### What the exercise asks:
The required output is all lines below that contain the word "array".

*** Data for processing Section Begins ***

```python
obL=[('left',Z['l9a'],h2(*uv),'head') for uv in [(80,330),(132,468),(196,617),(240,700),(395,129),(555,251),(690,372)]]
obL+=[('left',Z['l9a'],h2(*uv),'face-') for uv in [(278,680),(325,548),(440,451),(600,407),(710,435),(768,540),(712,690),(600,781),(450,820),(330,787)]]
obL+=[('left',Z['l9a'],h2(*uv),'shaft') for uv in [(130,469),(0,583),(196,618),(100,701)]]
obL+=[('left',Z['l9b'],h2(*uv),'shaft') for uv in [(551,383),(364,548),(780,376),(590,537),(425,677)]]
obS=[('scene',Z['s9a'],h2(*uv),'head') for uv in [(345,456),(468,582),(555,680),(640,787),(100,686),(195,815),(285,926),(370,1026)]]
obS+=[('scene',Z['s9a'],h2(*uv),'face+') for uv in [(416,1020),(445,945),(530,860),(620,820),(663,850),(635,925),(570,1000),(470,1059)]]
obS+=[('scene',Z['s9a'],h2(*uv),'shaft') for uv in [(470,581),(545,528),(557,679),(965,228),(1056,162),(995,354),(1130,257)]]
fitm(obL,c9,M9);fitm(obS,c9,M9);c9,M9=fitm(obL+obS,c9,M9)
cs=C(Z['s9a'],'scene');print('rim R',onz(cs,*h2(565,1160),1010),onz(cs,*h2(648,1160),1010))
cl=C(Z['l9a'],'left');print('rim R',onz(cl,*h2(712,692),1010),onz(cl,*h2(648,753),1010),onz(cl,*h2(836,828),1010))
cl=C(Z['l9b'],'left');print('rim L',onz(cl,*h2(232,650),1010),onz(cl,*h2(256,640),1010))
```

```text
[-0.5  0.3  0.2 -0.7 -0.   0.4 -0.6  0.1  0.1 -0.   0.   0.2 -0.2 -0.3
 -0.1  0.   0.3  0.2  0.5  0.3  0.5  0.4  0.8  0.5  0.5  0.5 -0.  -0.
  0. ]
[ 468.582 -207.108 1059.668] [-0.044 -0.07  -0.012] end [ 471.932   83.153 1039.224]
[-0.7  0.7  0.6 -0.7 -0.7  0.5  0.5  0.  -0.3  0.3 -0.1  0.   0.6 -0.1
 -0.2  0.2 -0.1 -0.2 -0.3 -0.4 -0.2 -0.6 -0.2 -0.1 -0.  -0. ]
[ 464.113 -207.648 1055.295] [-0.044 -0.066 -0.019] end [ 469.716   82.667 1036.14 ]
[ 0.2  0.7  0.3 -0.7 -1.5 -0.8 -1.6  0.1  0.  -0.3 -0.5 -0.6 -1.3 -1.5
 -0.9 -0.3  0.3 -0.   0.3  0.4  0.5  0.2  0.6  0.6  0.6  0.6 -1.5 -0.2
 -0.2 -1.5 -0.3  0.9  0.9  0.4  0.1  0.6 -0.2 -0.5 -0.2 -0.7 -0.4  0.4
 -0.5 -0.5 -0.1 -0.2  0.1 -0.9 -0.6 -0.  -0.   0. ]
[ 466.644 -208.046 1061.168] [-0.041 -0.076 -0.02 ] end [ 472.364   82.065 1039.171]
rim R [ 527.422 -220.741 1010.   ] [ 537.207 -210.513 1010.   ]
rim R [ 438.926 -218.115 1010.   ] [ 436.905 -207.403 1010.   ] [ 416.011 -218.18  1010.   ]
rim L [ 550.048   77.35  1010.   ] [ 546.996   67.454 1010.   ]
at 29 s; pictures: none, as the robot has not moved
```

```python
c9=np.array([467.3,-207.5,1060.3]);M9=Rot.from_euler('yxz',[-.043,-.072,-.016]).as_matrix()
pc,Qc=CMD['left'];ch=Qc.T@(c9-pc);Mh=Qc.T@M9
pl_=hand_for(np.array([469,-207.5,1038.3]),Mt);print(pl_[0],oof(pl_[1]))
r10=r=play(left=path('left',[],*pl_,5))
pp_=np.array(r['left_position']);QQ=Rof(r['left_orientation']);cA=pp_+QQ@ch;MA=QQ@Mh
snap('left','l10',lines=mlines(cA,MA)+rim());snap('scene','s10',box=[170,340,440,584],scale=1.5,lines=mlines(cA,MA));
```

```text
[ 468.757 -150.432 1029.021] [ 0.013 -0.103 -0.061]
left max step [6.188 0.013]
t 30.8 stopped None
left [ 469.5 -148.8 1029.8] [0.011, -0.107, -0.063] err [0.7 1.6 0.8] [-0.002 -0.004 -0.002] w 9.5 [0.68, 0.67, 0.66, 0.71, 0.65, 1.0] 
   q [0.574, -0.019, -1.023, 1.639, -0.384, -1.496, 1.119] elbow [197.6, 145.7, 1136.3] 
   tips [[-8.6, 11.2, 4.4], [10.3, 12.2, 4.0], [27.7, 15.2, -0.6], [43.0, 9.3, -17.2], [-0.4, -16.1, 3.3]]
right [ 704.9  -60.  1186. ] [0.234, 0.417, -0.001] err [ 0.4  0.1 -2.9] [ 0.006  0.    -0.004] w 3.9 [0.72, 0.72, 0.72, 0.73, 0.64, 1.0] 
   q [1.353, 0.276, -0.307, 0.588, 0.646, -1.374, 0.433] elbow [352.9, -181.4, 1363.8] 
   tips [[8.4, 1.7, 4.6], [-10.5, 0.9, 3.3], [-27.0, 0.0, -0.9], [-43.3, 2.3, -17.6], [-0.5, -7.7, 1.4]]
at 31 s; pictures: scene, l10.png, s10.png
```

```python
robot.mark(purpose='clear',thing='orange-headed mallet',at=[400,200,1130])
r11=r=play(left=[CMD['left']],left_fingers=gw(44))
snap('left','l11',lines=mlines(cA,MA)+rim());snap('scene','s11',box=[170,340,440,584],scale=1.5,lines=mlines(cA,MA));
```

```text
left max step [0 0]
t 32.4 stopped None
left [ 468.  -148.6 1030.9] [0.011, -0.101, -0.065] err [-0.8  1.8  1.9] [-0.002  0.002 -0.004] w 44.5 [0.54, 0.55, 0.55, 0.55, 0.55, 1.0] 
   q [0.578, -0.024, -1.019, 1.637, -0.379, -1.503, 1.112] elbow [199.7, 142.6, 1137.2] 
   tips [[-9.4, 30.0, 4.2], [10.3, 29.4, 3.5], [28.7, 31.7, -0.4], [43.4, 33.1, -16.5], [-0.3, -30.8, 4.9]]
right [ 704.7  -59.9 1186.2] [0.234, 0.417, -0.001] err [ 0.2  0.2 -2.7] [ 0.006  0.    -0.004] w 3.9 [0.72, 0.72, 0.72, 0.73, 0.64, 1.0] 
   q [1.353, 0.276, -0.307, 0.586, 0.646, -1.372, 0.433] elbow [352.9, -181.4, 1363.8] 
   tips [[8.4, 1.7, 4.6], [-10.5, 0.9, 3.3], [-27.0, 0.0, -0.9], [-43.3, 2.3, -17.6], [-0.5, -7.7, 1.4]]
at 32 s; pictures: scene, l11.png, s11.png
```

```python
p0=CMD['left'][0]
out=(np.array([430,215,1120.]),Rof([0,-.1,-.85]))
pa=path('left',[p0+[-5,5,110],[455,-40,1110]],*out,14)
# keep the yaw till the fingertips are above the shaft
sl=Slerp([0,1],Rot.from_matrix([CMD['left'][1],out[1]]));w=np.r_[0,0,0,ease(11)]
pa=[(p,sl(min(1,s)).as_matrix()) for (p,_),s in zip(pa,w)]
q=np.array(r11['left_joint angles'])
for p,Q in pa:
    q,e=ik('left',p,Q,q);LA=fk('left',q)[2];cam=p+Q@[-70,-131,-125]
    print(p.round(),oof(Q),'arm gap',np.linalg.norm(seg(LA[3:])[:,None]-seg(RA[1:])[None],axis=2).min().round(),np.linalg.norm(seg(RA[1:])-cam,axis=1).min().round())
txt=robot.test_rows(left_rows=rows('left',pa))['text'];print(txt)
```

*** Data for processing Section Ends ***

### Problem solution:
c9=np.array([467.3,-207.5,1060.3]);M9=Rot.from_euler('yxz',[-.043,-.072,-.016]).as_matrix()
pl_=hand_for(np.array([469,-207.5,1038.3]),Mt);print(pl_[0],oof(pl_[1]))
pp_=np.array(r['left_position']);QQ=Rof(r['left_orientation']);cA=pp_+QQ@ch;MA=QQ@Mh
out=(np.array([430,215,1120.]),Rof([0,-.1,-.85]))
q=np.array(r11['left_joint angles'])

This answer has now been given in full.